- Born: Southern California, U.S.
- Education: Chapman University
- Occupations: Co-CEO and co-founder, International Pet Solutions

= Tilden Smith =

Tilden Smith is a CEO and co-founder of pet product company, International Pet Solutions, which he helped found in fall of 2009. Since the inception of IPS, Smith and his business partner created the company's first product, the PetLawn, an indoor outhouse for pets. In the past year since PetLawn's introduction on the market, The PetLawn is now on the shelf in over 130 stores throughout the United States and Canada. Smith graduated in 2012 from Chapman University, majoring in Business Administration with an emphasis in Entrepreneurship.

in Spring 2011, Smith and his business partner were first-place winners in Chapman University's Argyros School of Business & Economics annual business competition. In addition to receiving a 1st-place winner plaque, Smith and his business partner received mentoring from an angel investor who gave advice on business strategy.

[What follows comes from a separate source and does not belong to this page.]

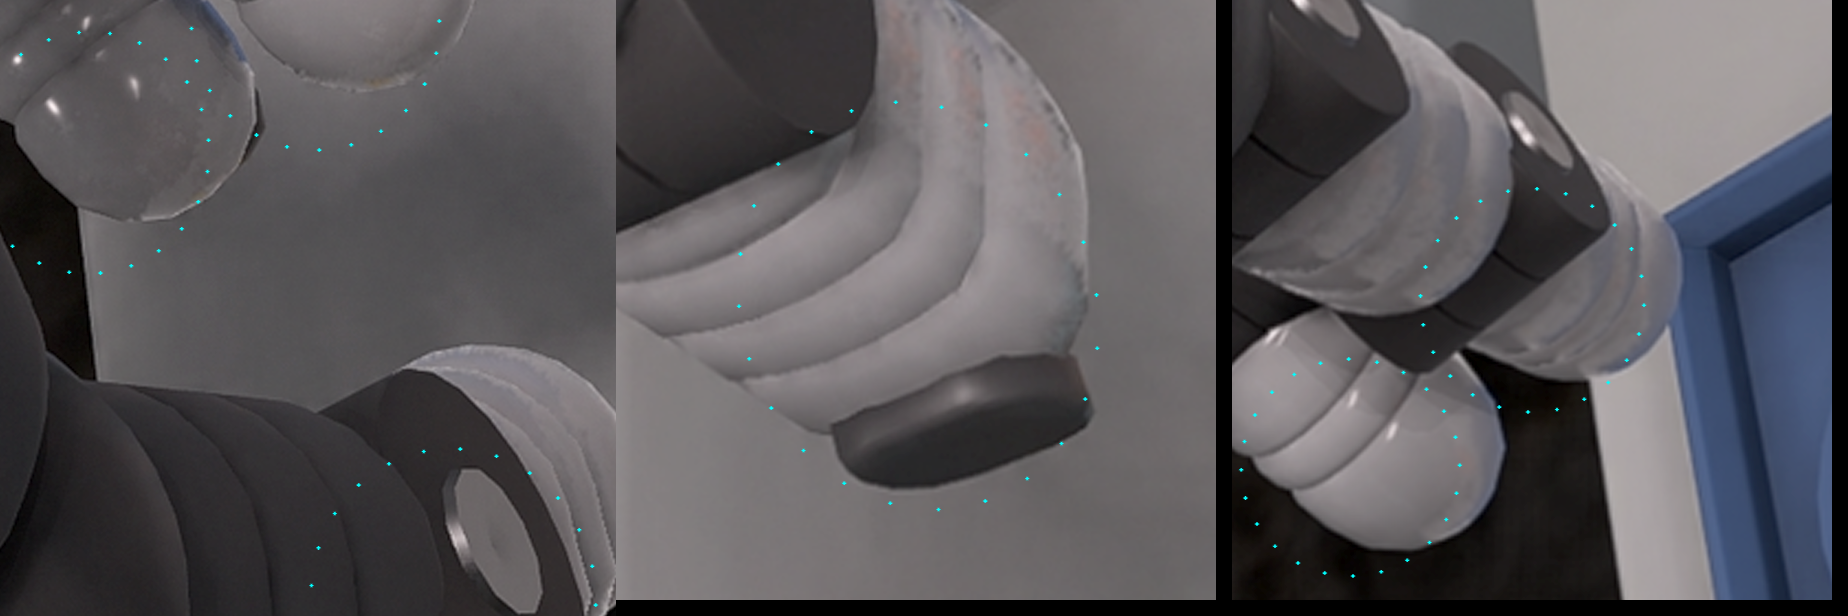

In August 2011, Smith and his company were featured in Forbes magazine's article on Student Entrepreneurs. Tilden was one of nine students chosen from colleges across the United States. All 9 entrepreneurs met together in Austin, Texas prior to the publication of the feature article and participated in a round-table discussion with Michael Dell, CEO and Founder of Dell Inc. During Smith's interview with Forbes, he announced that International Pet Solutions would be introducing new products to the market that fall and updating PetLawn's design.

Smith was awarded the title of one of "The Hottest 25 People in Orange County" in the November 2011 issue of OC Metro magazine. For the past 21 years the editors of OC Metro have selected the "Hottest 25" movers and shakers and most influential people in Orange County. Smith and his company were featured in the December 2011 issue of Entrepreneur Magazine, "Undergrads Clean Up With an 'Indoor Outhouse' Business for Pets". Smith and his company were featured in Inc. Magazine in March 2012 and a 2012 winner of Inc. Magazine's "America’s Coolest College Start-Ups 2012".

Smith's products are now in nearly 200 U.S. stores and have expanded into Canada, Panama and Venezuela.